Summer of Math Exposition

The Moebius function

In number theory, the Moebius function allows us to decompose complicated functions into simpler parts. The definition of this function can be difficult to understand, so we flesh it out one step at a time. We start with the Dirichlet convolution, we look at its properties, and finally we look for inverses of number sequences. One of those inverses is the Moebius function. We understand how it works by looking at a Hasse diagram.

Analytics

6.9 Overall score*
40 Votes
11 Comments
Rank 15

Comments

The animations are very clean and informative. The video explain Morbius Equations really nicely, visually and intuitively.

7.1

Very good concept - what is the background for this non-intuitive equation - and execution - well-paced, helped me absorb just about everything presented without pausing or backing up.

7

I learned something, and understood why some people value that, but I wish there had been a little more in the beginning for me to see the value myself.

4.1

Fun content! The pacing was good, animations were great. I wondered if you would try to graph the moebius function? The motivation was self implied

8.1

motivation 5/10 clarity 8/10 novelty 7/10 memorability 5/10

6

I just came from a video that started at maximum speed and kind of left the viewer in the dust as it rushed off.
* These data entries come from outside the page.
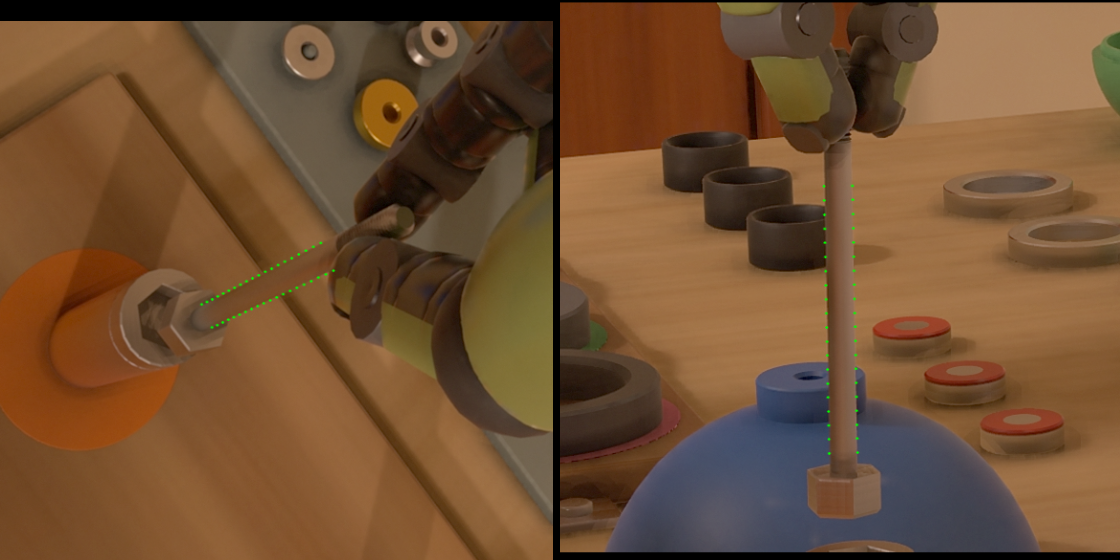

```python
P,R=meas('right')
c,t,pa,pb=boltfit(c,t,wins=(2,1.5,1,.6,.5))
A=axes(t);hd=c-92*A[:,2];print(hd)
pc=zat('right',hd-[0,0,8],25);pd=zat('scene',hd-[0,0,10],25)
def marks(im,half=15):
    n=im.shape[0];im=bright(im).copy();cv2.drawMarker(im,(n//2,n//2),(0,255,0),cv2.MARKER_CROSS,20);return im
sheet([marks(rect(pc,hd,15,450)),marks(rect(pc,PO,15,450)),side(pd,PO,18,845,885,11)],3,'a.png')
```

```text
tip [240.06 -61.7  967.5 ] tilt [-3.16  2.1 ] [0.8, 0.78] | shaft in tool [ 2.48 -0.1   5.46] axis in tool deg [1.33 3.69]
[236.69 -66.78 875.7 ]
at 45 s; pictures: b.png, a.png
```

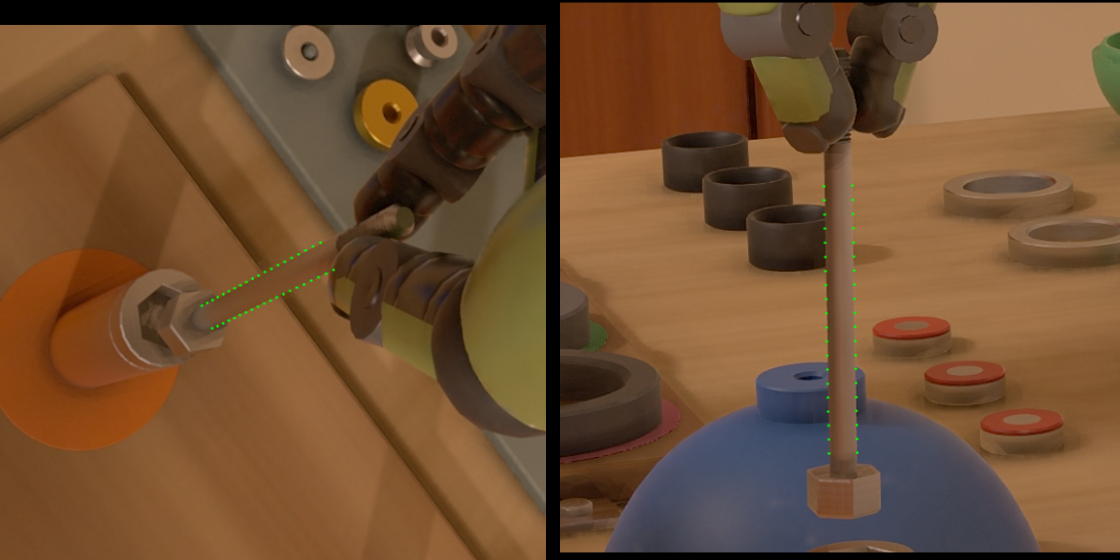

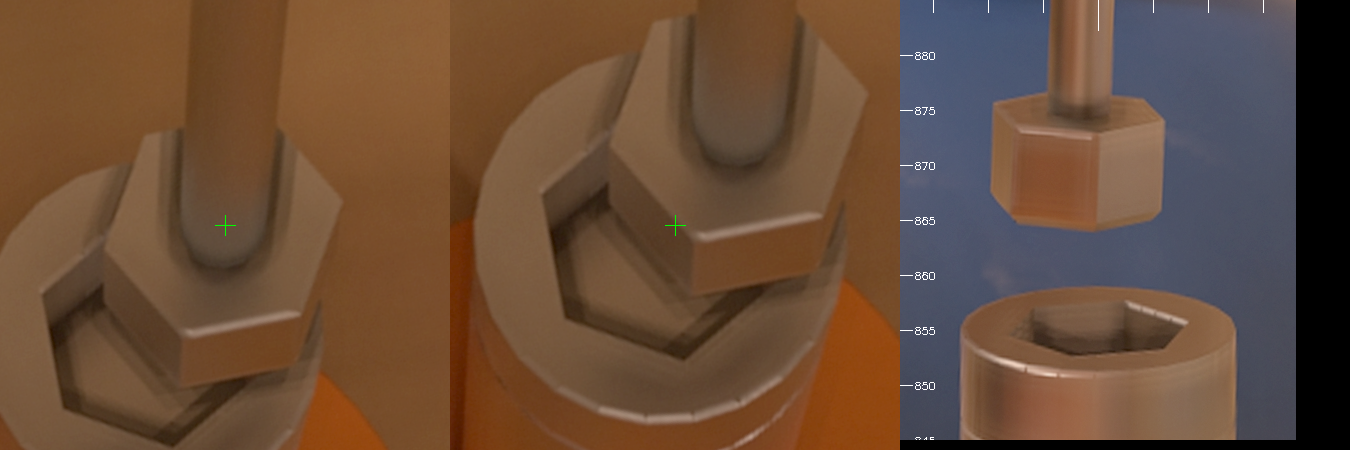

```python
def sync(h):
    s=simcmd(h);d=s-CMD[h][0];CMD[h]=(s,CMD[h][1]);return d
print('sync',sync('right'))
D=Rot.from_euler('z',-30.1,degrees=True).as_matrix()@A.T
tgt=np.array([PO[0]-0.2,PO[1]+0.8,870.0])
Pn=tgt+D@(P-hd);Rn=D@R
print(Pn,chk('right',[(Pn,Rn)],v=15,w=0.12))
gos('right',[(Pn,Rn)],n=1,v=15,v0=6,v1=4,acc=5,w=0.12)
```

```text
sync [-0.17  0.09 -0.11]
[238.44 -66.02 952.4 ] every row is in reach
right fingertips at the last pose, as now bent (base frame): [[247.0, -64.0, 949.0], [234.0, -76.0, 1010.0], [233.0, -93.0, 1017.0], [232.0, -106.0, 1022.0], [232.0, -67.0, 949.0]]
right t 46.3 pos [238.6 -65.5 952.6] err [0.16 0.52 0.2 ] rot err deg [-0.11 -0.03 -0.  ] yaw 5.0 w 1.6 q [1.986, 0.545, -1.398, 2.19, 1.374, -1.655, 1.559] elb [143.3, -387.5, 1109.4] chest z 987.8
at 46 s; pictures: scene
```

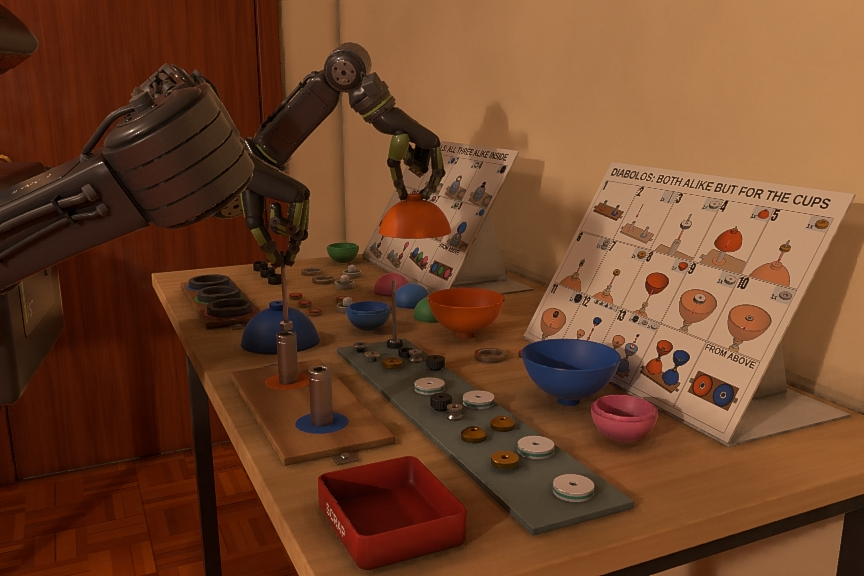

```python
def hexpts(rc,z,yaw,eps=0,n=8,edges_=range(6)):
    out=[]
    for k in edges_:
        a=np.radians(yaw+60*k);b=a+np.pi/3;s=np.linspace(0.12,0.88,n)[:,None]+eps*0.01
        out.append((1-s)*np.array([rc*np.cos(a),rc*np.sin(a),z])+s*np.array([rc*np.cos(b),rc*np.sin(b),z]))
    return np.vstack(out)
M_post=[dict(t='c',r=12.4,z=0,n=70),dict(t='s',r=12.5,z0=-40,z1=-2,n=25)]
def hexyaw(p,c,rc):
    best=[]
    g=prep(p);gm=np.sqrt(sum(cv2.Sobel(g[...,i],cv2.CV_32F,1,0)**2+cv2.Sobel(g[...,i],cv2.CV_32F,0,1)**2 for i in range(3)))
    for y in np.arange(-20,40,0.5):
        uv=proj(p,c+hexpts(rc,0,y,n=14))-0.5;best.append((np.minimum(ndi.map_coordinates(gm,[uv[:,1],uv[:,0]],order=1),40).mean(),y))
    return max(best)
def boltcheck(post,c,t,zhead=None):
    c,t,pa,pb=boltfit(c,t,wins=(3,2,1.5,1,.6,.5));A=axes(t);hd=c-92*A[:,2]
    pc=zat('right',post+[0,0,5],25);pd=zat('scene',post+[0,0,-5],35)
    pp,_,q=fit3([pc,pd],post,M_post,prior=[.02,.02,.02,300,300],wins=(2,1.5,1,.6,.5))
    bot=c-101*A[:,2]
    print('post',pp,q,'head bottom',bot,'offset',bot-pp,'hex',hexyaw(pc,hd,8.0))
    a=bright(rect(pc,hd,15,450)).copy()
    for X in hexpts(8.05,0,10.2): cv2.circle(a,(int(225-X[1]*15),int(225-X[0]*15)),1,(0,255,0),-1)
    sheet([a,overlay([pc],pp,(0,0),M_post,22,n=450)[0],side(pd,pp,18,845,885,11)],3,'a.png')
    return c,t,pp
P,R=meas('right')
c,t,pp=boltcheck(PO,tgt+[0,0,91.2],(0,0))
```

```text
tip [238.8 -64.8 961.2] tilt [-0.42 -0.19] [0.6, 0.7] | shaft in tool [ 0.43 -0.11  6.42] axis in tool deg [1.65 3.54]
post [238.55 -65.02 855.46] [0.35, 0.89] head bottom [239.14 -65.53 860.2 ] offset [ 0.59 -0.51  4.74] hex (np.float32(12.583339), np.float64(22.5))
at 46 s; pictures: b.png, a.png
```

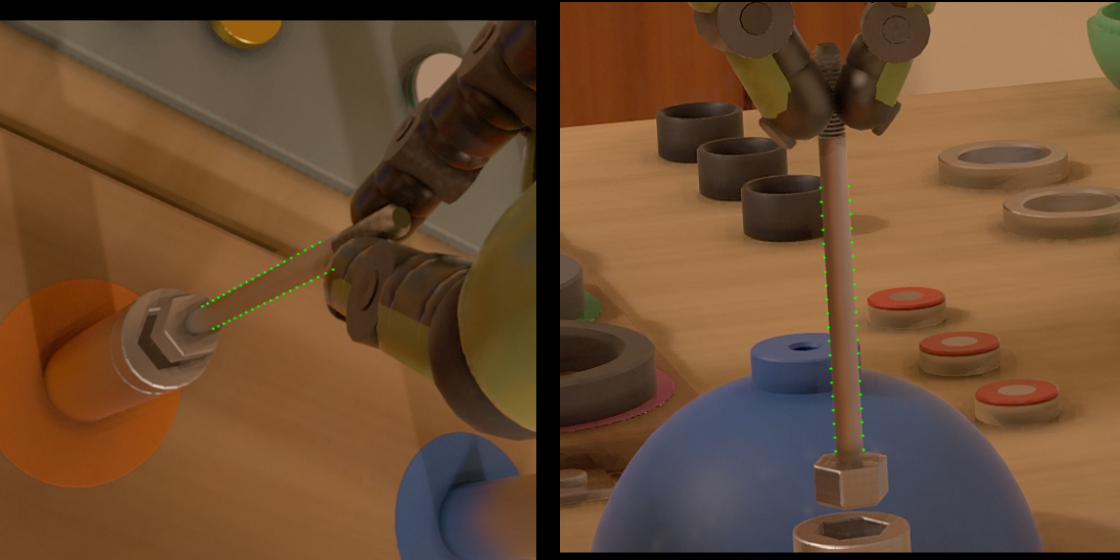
No attempt at establishing motivation, which made it hard to understand the intention unless/until you managed to catch up. Yours is the opposite, and I do agree that what you get in textbooks is a polished final result, with no sign of the long process of thinking that went into it. Having an appreciation that every proof in a book is wearing its Sunday best is a valuable insight.

6.2

Very nice connection on how to derive the Moebius function as well as appropriate examples and visualizations to drive home how to get from one place to another. Given that your goal was to motivate why a function is defined this way, we've also uncovered more structure that is interesting about the functions that can be explored. I think one way to improve this is to ask if the viewers could show that the group does satisfy the group axioms as there are some details left missing.

7.4

I really like that one, discovereing a side of number theory I never studied in my enineering career.

9

This was a very intuitive video! I met the Mobius function in my 3rd year of undergrad mathematics. It was indeed just presented as a function which one could check is an inverse to the sum-over-divisors convolution 1*f. This video put that into a wider context. The Dirichlet convolution was clearly + motivated-ly explained. I hadn't met Hasse diagrams but it clicked soon enough. It was really nice to introduce some group theory too for adding a richer structure to the set of arithmetic functions. I hadn't considered / known that we could consider the convolution action as a group action, with of course inverses existing if f is multiplicative. This was a really great video because the result was very emergent, that is the Mobius function's definition naturally just popped out at the end, rather than synthetically defining it initially and just checking it works. I think I might return to number theory at some point, and this is the motivation :D

9

The pacing is a bit fast for me but otherwise, this is the most polished video I have seen in this contest so far.

8.1

I had seen your video on YT before the voting started. Happy that I got the chance to vote it at the very end. I really liked your work, specially the part explaining the Drichlet series. Keep it up.